Health Ministry launches hotline for complaints

Frank Anthony
Frank Anthony

The Ministry of Health has launched a complaints hotline where persons who did not receive satisfactory service or were told prescribed drugs were not available at health centres or hospital pharmacies can now call, Minister of Health Dr Frank Anthony has announced.

The number is 227-4357 and for now it will be manned from 8 am to 4 pm [Mondays to Fridays]. Anthony told  Stabroek News last week that “Later we may do 24 hours.”

This newspaper understands that getting public feedback on the quality of health services provided by the state is an initiative of President Irfaan Ali, who wants data not only on what is being done but what improvements are needed in the health sector. If citizens are able to access medicines prescribed and there are ample supplies throughout the country is another area of evaluation that the hotline services will be able to provide. The Health Ministry has been plagued for years with inventory management problems and successive governments have routinely promised improvements but to no avail.

Permanent Secretary at the Ministry of Health, Malcom Watkins, had told the Parliamentary Public Accounts Committee, on June 13 last year, that since he assumed his office, work has been ongoing to update the system to ensure better accounting at the Materials Management Unit (MMU) in Diamond. Watkins had attributed the longstanding issue of storage management at the ministry to indiscipline among some of the employees.

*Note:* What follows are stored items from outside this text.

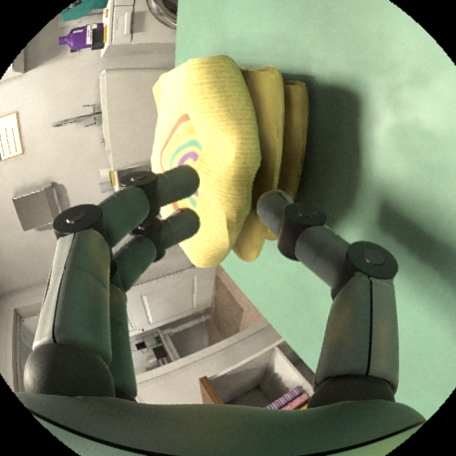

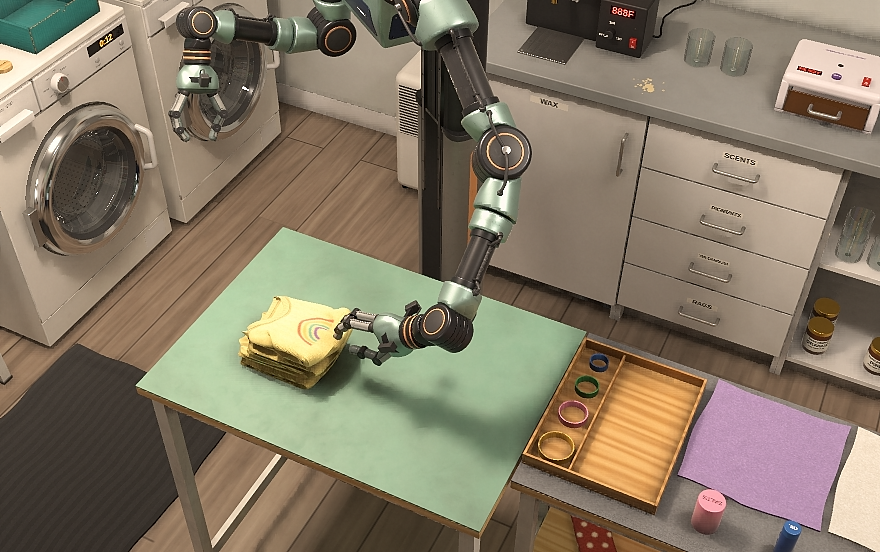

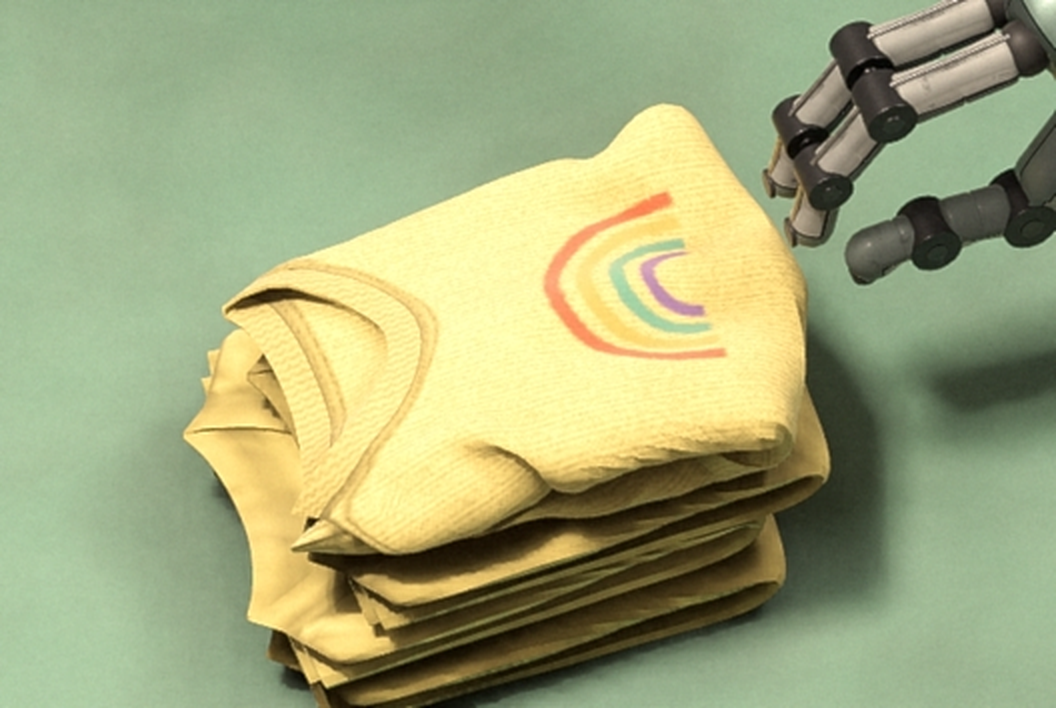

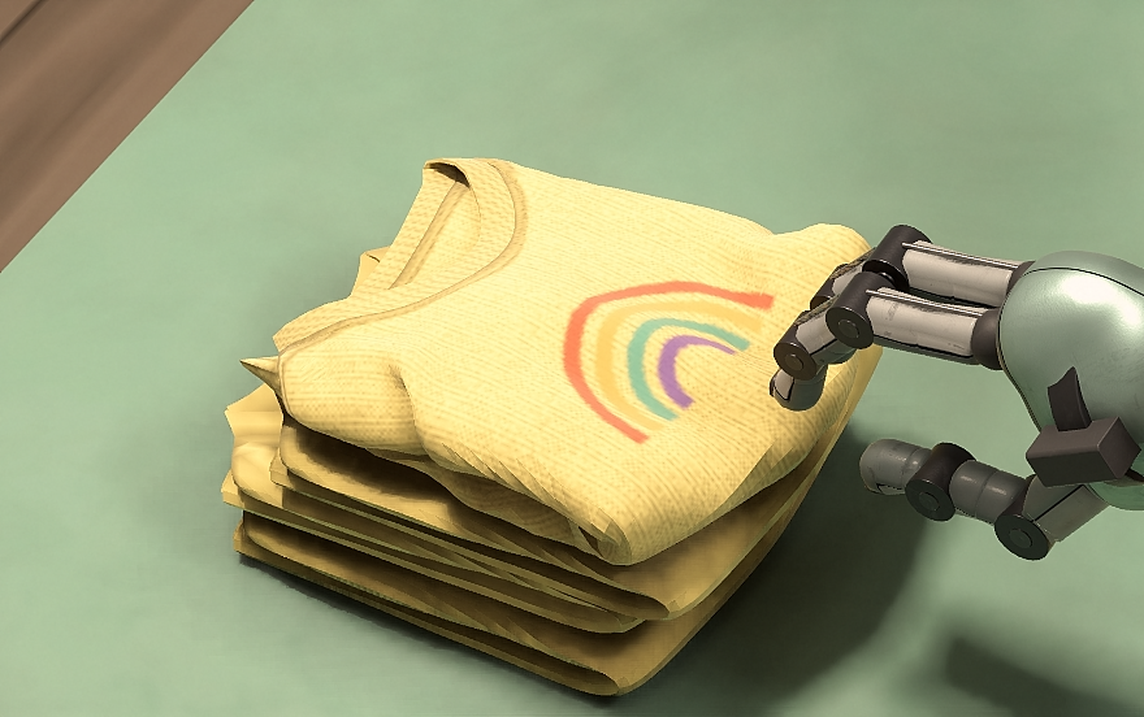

“What we have done… is increase the period and cycle of counting. We… asked all supervisors to count a quota every day and report it… more frequently. Hopefully that will help us to see some improvements…we… also implemented some policies to help us in restructuring to have a better management structure. We have seen already significant improvement but it is still not perfect and we have a long way to go,” Watkins explained to the committee on measures taken to improve the management of materials.

He explained that a sectional inventory was updated and the Management Accounting Computerised (MAC) inventory was almost 90% updated. While two staffers were tasked with updating the system in the past, he noted that additional staff were assigned to speed up the process in updating the inventory. In his 2017 report, the Auditor General said the Ministry continued to be in breach of Section 24 of the Stores Regulations. The ministry failed to keep and maintain a Master Inventory to document all assets. As a result, they were unable to accurately verify whether all assets were brought to account. The report went on to state that a list of 185 expired items was generated from the MAC Software system as at December 2017. While 139 items were valued at $108.5M, 46 items had no value attached to them, due to the absence of pricing information from the Warehouse Management System.